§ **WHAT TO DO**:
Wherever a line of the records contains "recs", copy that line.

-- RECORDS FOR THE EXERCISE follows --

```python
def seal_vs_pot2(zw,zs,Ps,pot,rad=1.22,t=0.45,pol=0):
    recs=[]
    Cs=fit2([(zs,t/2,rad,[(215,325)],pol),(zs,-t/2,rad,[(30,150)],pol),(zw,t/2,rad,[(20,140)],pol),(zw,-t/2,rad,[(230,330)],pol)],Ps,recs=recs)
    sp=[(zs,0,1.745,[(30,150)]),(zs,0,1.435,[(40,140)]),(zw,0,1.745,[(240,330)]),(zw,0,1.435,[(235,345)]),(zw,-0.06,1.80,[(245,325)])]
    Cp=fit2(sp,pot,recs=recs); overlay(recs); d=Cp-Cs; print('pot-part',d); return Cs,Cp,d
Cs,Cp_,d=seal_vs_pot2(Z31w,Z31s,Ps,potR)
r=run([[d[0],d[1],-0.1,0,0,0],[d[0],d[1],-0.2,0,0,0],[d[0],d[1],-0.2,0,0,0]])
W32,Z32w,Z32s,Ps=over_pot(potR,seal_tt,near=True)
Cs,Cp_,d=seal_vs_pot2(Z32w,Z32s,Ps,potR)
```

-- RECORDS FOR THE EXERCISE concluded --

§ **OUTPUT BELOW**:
    recs=[]
    Cs=fit2([(zs,t/2,rad,[(215,325)],pol),(zs,-t/2,rad,[(30,150)],pol),(zw,t/2,rad,[(20,140)],pol),(zw,-t/2,rad,[(230,330)],pol)],Ps,recs=recs)
    Cp=fit2(sp,pot,recs=recs); overlay(recs); d=Cp-Cs; print('pot-part',d); return Cs,Cp,d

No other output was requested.